Le Haut-Commissaire des Nations Unies aux droits de l’homme appelle à la « transparence » concernant les disqualifications politiques au Venezuela

El Alto Comisionado de la Oficina para DDHH de la Organización de Naciones Unidas (ACNUDH), Volker Türk, llamó al gobierno de Venezuela a garantizar el debido proceso de procedimientos con respecto a las inhabilitaciones de candidatos a cargos públicos, en su más reciente informe divulgado le mardi.

Türk a exhorté « à garantir une procédure régulière et la transparence dans les procédures administratives menées par le concernant la disqualification des candidats à des fonctions publiques », qui, selon la société civile vénézuélienne, est un mécanisme gouvernemental pour se « perpétuer » au pouvoir.

En outre, il a demandé d’enquêter « rapidement, de manière indépendante, impartiale et efficace » à « tous » les niveaux de responsabilité, sur les violations présumées des droits de l’homme dans le pays.
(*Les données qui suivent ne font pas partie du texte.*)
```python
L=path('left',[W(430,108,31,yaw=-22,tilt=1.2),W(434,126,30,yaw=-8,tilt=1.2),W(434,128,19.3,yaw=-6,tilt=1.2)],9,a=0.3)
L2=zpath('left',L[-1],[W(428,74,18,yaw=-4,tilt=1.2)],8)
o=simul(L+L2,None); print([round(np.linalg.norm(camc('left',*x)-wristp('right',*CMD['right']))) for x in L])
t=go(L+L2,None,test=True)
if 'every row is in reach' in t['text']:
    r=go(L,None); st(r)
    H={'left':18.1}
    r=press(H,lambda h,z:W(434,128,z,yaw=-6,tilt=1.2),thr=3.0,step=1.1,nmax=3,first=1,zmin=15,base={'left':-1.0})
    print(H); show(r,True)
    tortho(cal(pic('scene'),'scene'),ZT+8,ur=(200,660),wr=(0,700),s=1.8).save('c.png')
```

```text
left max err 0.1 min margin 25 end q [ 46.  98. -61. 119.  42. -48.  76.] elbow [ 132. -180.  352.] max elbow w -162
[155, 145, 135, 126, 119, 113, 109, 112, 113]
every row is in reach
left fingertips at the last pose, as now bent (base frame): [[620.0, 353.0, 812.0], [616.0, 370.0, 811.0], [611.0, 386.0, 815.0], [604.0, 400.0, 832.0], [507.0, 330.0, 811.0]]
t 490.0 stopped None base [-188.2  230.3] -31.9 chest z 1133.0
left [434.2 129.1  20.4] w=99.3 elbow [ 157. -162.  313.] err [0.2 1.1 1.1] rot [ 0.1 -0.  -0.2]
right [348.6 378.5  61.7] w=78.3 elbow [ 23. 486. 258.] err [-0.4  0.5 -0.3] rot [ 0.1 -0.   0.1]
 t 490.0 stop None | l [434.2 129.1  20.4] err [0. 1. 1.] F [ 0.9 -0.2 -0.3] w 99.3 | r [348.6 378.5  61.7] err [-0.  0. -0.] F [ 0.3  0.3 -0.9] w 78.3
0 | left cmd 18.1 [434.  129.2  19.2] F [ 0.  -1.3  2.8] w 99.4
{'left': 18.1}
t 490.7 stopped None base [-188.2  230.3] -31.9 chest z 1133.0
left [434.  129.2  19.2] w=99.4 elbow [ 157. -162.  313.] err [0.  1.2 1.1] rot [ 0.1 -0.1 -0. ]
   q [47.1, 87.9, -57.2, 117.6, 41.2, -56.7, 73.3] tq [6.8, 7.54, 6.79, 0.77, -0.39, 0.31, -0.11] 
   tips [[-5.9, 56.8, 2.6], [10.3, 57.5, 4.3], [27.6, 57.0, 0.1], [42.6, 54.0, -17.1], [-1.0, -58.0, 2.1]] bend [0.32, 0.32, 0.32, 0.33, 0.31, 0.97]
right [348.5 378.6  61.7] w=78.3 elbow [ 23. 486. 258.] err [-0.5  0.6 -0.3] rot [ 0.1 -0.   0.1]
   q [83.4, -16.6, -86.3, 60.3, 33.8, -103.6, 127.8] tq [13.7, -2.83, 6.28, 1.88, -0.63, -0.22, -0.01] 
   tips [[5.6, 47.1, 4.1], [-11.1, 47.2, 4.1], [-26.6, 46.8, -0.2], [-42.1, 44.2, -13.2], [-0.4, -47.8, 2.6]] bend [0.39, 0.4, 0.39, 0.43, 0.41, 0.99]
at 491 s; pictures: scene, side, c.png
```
« Le Venezuela doit adopter des mesures pour prévenir, atténuer et punir toutes les attaques, intimidations et criminalisations avec des voix considérées comme dissidentes, et assurer la participation significative, inclusive et routière des acteurs, pour garantir la pleine jouissance de l’espace civique », déclare-t-il dans son conclusion.

Une fois de plus, il exhorte les autorités judiciaires à libérer « immédiatement » toutes les personnes détenues illégalement ou arbitrairement.

Bien que le HCDH ait réitéré l’appel à la levée des sanctions sectorielles qui « exacerbent les défis préexistants », il insiste sur le fait que l’État vénézuélien doit prendre des mesures pour parvenir progressivement à la pleine réalisation des droits économiques et sociaux.

En ce sens, il précise que l’inflation et la dévaluation du bolivar ont « entravé » les niveaux de revenus nécessaires, rendant difficile la réalisation des conditions nécessaires pour jouir d’un droit à la vie adéquat.

Le rapport se concentre sur les événements liés aux droits économiques, sociaux, culturels, environnementaux, à l’État de droit et à l’espace civique, enregistrés entre le 1er mai 2022 et le 30 avril 2023 et qui seront débattus mercredi au Conseil des droits de l’homme de l’ONU.

Parmi les autres recommandations présentées par le HCDH figurent « la mise en place de mécanismes garantissant des réponses rapides aux demandes d’informations publiques de la société civile » ; la réactivation du processus de démarcation des terres indigènes ; prendre des mesures pour mettre fin aux actes de stigmatisation commis par des agents publics à l’encontre des défenseurs des droits de l’homme, des journalistes et des travailleurs syndiqués, ainsi qu’adopter des mesures pour garantir la jouissance du droit à la santé, y compris la dépénalisation de l’avortement.

Türk a également recommandé d’accélérer l’adoption du projet de loi sur l’égalité des sexes en instance à l’Assemblée nationale ; que des enquêtes et des poursuites judiciaires « rapides » et « indépendantes » soient garanties en cas de décès dans le cadre d’opérations de sécurité et de manifestations, d’allégations de torture ou d’autres formes de mauvais traitements et que les responsables soient « détenus, poursuivis et punis », « y compris les supérieurs hiérarchiques, conformément au droit international. »

En outre, il a recommandé d’établir un « plan de régularisation permettant aux radios d’accéder à l’utilisation du spectre radio dans des conditions garantissant la pluralité des informations et la sécurité juridique ».

Le Haut-Commissaire a précisé qu’au cours de la période couverte par le rapport, il a documenté la fermeture de 16 stations de radio à travers le pays, ainsi que le blocage de 44 sites Internet.

lorsque la lettre d’entente entre le Venezuela et le HCDH a été renouvelée pour deux ans.

En mars, après sa première mise à jour orale sur la situation des droits fondamentaux au Venezuela devant le Conseil des droits de l’homme de l’ONU, Héctor Constant, représentant du Venezuela devant le Conseil des droits de l’homme, a déclaré avoir pris note des préoccupations du Haut-Commissaire à l’égard desquelles il a dit qu’il offrirait « une réponse détaillée en temps voulu ».